A denial of what they'd seen and heard.

Because to challenge prejudice is such hard work.

So why do it?

5 comments:

Unknown said...

Because their assumptions are lies, and your lived experience is reality, and truth.
There are many ambulatory people who are lonely, even when they are with people, including their family members.....
it is your visible difference that emboldens strangers to act on their assumptions in an attempt to be kind, at least in their own minds. And it makes you the recipient of unwanted attention and repeated opportunities to teach, even when you only want your lunch!
hope this didn't spoil a day with your family, living ordinary life
clairesmum

Ron Arnold said...

Sometimes I'd read your entries and I'd think, "Damn, Dave - you're irritated a lot."

A few weeks ago, a friend of mine posted a very good video on microaggression as mosquito stings. A single mosquito bite is no big deal to a person who isn't attractive to mosquitoes, but to a person who smells good to mosquitoes and gets bitten frequently - even just the high pitched buzz of one can be enough to elicit a negative response.

Now . . . I think. "Damn, Dave puts up with a lot of mosquitoes."

Ron Arnold said...

The video: https://www.youtube.com/watch?v=hDd3bzA7450

Andrea Shettle, MSW said...

Ron, I think this is the first I've heard of microaggressions being compared to mosquito stings -- though if it works, then sure I guess you could make that comparison.
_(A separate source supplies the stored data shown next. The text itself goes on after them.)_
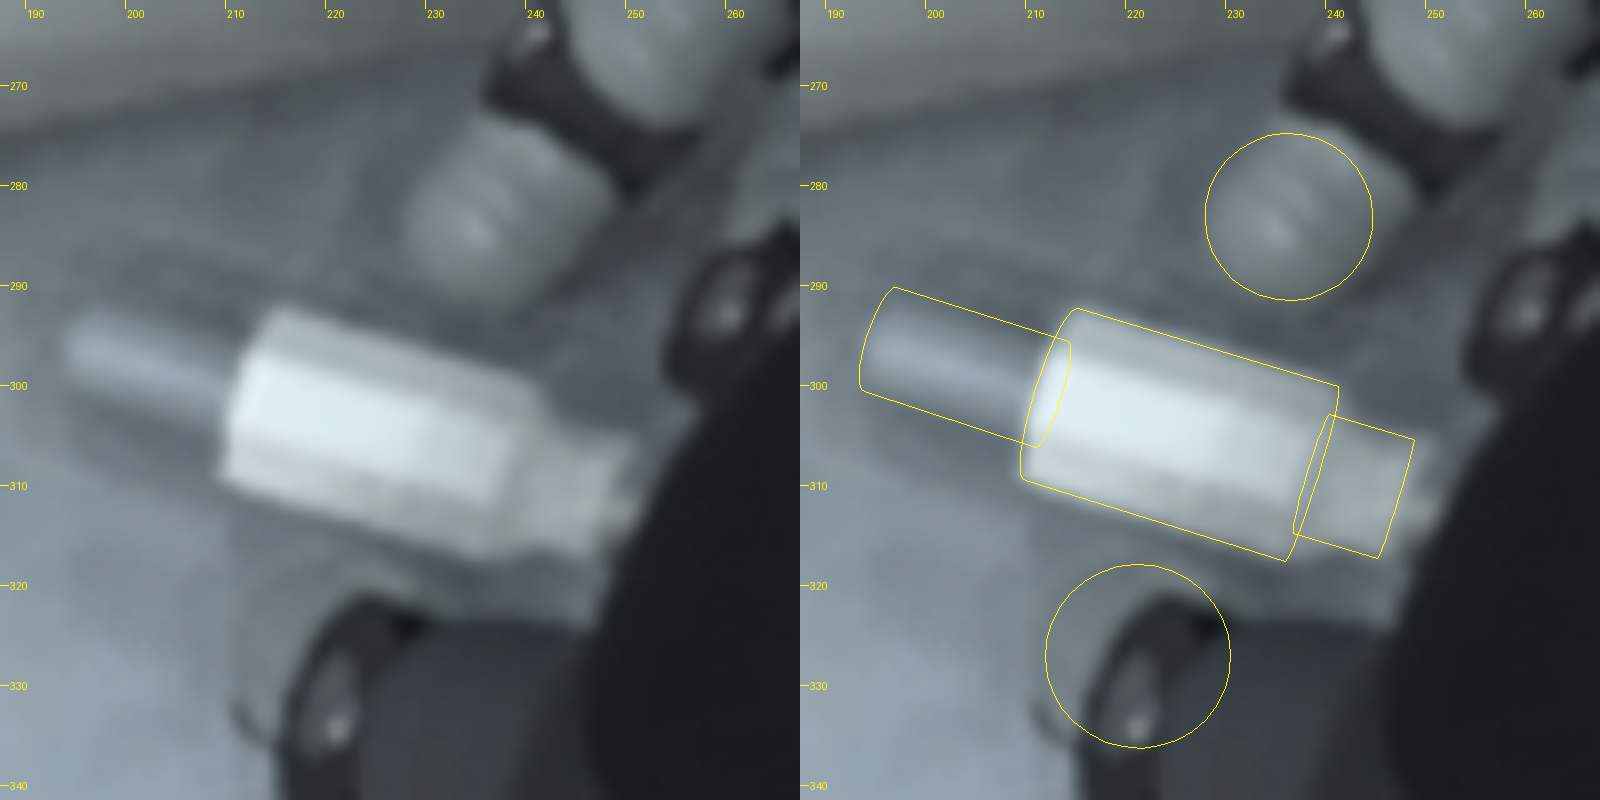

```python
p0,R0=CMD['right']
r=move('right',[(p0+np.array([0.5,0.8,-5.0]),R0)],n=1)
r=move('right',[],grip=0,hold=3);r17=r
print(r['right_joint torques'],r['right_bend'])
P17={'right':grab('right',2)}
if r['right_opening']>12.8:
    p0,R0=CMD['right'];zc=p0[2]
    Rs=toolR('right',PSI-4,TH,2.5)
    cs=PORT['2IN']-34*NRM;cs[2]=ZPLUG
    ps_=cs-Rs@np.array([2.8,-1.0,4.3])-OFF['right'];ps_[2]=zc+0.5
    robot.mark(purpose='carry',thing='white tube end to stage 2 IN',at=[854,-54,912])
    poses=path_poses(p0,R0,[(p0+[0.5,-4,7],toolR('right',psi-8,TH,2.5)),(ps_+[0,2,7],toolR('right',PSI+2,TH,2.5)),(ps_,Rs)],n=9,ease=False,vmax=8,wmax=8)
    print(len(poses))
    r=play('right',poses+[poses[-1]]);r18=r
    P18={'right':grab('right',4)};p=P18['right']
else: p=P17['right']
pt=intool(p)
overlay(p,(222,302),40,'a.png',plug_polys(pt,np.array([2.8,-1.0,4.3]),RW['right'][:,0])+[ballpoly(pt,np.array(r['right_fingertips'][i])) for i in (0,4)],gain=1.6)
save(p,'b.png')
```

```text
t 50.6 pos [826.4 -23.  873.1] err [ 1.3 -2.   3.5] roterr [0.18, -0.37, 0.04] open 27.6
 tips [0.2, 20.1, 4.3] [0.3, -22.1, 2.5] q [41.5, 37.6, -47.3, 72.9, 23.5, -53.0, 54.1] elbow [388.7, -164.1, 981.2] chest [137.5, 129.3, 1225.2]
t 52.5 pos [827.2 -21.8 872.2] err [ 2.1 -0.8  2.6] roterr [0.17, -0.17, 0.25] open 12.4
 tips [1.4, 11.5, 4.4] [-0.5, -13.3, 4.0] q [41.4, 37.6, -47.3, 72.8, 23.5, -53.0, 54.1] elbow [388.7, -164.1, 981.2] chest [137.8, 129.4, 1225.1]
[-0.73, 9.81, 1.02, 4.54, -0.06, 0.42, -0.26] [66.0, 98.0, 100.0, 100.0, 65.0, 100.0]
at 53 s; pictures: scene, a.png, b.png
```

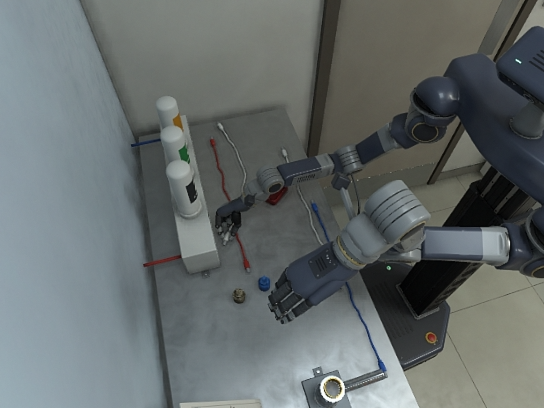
I've also heard of microaggressions being compared to Chinese water torture -- where one drop of water drips onto you, and then another and another and another. Or, they've also been compared to pin pricks, where you are accidentally pricked with a pin, and then another and another. Each one in isolation is nothing, if it were just one, or even five or 10, it wouldn't be a big deal. You would just shake it off and move on. But when you experience the same thing 30, 50, 100 times and more, then there's a cumulative effect, and that's what makes it so stressful.

I know this is what I feel about many of the microaggressions that I experience too. Since I am a deaf walking woman who is overweight but not as large as Dave, the particular microaggressions that I experience are not the same as the ones Dave experiences. But, yes, when these things keep happening it can get quite irritating and frustrating.

Unknown said...

Many disabled people really are alone, unloved, forced out of 'normal' society and all those other pitiful stereotypes that you dismiss because they're not your own fortunate experience. It isnt an unreasonable fear/prejudice in able bodied minds, its the actual reality many of us live.